Polisi Gelar Rekonstruksi Pembunuhan Anggota Kopassus

Pembunuhan Berantai di Sukoharjo

Polisi Gelar Rekonstruksi Pembunuhan Anggota Kopassus

- detikNews
Selasa, 19 Okt 2010 16:20 WIB
Solo - Masih ingat Yulianto, tersangka pembunuhan berantai asal Sukoharjo? Hari ini dia menjalani rekonstruksi kasus pembunuhan yang diakuinya terhadap Kopda Santoso, anggota Kopassus Grup 2 Kandangmenjangan. Dalam rekonstruksi itu terungkap kejengkelan Yulianto terhadap korban yang telah delapan kali berobat tetapi selalu mengelak jika dimintai bayaran.

Rekonstruksi tersebut digelar di Mapolres Sukoharjo, Selasa (19/10/2010) sore. Wakapolres Sukoharjo, Kompol Endra Setiawan mengatakan rekonstruksi tidak digelar di lokasi kejadian di dalam rumah tersangka di Kragilan, Kartosuro, Sukoharjo, karena mempertimbangan keamanan.

Dalam gelar rekonstruksi tersebut nampak hadir petugas dari Kejaksaan Negeri Sukoharjo, perwakilan dari Kopassus, keluarga serta pengacara Yulianto. Yulianto, tersangka pembunuhan terhadap setidaknya enam korban yang telah diakuinya itu, terlihat sangat lancar memerankan adegan demi adegan yang diambil dari pengakuannya dalam BAP polisi.

SCROLL TO CONTINUE WITH CONTENT

Dalam rekonstruksi 30 adegan tersebut terhambat dengan jelas, Santoso telah untuk mengobati penyakit wasir yang dideritanya kepada Yulianto sebanyak delapan kali.
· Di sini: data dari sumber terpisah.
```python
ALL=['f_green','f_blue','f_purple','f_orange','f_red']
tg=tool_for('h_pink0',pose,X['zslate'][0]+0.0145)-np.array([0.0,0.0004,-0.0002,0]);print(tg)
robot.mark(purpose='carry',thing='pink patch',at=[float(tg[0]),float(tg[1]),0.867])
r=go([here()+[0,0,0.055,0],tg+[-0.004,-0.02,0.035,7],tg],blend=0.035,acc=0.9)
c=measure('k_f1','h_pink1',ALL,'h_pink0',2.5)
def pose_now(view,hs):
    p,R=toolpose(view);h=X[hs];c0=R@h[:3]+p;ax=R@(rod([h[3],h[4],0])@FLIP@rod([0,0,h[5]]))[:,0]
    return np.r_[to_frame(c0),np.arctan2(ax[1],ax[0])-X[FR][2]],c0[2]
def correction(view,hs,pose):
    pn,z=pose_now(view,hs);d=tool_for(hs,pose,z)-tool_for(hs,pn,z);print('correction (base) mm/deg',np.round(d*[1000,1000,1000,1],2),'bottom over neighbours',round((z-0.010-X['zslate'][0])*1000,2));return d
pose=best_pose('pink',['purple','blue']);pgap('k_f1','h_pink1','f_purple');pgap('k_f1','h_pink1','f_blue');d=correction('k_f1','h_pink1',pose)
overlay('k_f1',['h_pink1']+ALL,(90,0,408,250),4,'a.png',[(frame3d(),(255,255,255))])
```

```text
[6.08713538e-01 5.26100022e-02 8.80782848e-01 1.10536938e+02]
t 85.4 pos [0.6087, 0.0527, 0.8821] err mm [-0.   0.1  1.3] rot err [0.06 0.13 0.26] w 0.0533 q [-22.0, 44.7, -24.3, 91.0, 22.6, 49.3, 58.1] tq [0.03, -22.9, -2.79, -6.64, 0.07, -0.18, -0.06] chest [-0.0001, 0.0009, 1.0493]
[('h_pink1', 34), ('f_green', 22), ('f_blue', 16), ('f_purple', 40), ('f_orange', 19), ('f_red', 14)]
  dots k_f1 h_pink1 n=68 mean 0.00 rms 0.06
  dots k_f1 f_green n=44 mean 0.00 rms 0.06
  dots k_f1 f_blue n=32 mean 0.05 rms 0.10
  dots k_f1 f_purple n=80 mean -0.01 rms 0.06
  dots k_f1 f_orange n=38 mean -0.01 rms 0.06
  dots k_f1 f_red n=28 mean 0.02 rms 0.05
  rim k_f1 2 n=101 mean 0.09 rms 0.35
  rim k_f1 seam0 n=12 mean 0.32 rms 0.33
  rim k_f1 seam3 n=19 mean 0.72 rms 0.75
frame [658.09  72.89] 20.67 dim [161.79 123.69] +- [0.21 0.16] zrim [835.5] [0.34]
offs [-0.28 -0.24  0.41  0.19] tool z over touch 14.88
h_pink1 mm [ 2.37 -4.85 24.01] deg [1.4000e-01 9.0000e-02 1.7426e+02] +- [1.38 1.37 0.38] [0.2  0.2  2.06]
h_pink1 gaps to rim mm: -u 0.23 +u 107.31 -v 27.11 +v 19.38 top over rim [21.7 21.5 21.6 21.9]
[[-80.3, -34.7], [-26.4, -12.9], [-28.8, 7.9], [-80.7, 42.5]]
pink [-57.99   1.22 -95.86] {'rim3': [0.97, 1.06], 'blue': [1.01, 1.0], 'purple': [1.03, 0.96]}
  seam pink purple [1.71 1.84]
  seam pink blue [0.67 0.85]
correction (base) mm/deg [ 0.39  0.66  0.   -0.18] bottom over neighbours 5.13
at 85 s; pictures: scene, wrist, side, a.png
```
Yulianto memang mengaku mampu menyembuhkan penyakit tersebut melalui pemijatan yang dilakukannya.

Pada saat berobat yang ke delapan itu Yulianto menagih bayaran kepada Santoso namun korban menolak dengan berdalih akan dibayar di lain hari. Jengkel dengan ulah Santoso itulah akhirnya Yulianto memberinya ramuan buah kecubung yang dipetiknya dari sebelah rumah.
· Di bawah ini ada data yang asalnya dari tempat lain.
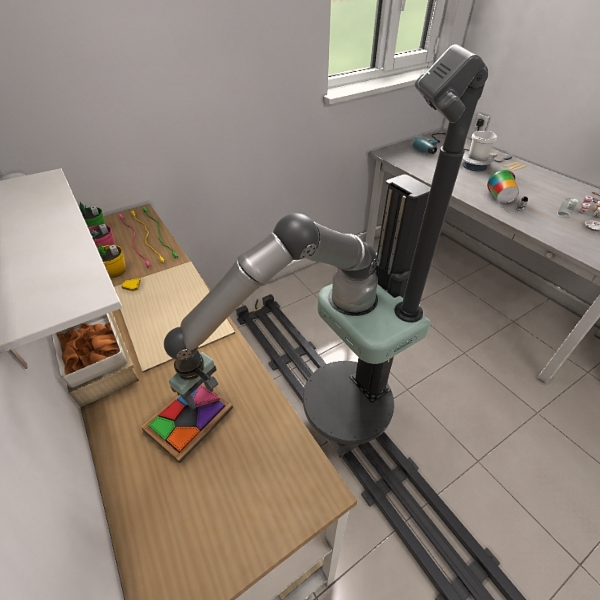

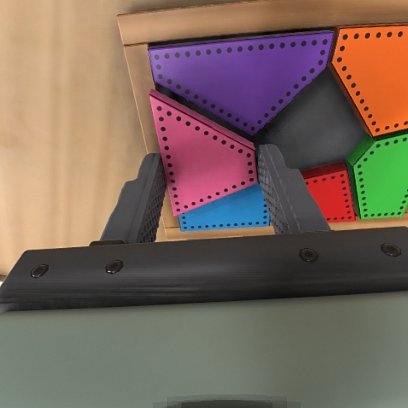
Setelah korban dalam kondisi lemah, akhirnya prajurit TNI itu dihabisi dengan cara dibekap. Selanjutnya, mayatnya disimpan di bawah kolong tempat tidur. Baru pada hari berikutnya, mayat Santoso dikubur di dalam rumah dengan cara manggali lantai hanya sedalam kurang dari 60 cm.

Dalam rekonstruksi tersebut digambarkan pula adegan saat Yuli mengambil barang-barang milik korban berupa HP dan uang sebasar Rp 1,3 juta, serta satu unit sepeda motor.

Dalam rekonstruksi itu digambarkan pula kepanikan Yulianto saat mengetahui HP Santoso berdering saat ada panggilan dan dia tidak bisa mematikannya. Semula dia memasukkannya kedalam toples namun suaranya tetap terdengar, lalu memasukkannya kedalam plastik dan tetap terdengar nyaring. Akhirnya dia memutuskan membuangnya ke dalam sumur.

Wakapolres Sukoharjo, Kompol Endra Setiawan, mengatakan rekonstruksi tersebut digelar atas permintaan Kejaksaan Negeri Sukoharjo. "Kejaksaan meminta dilakukan rekonstruksi untuk kasus pembunuhan terhadap Kopda Santoso. Kami siap melakukan rekonstruksi untuk kasus lainnya jika diminta," ujar Endra.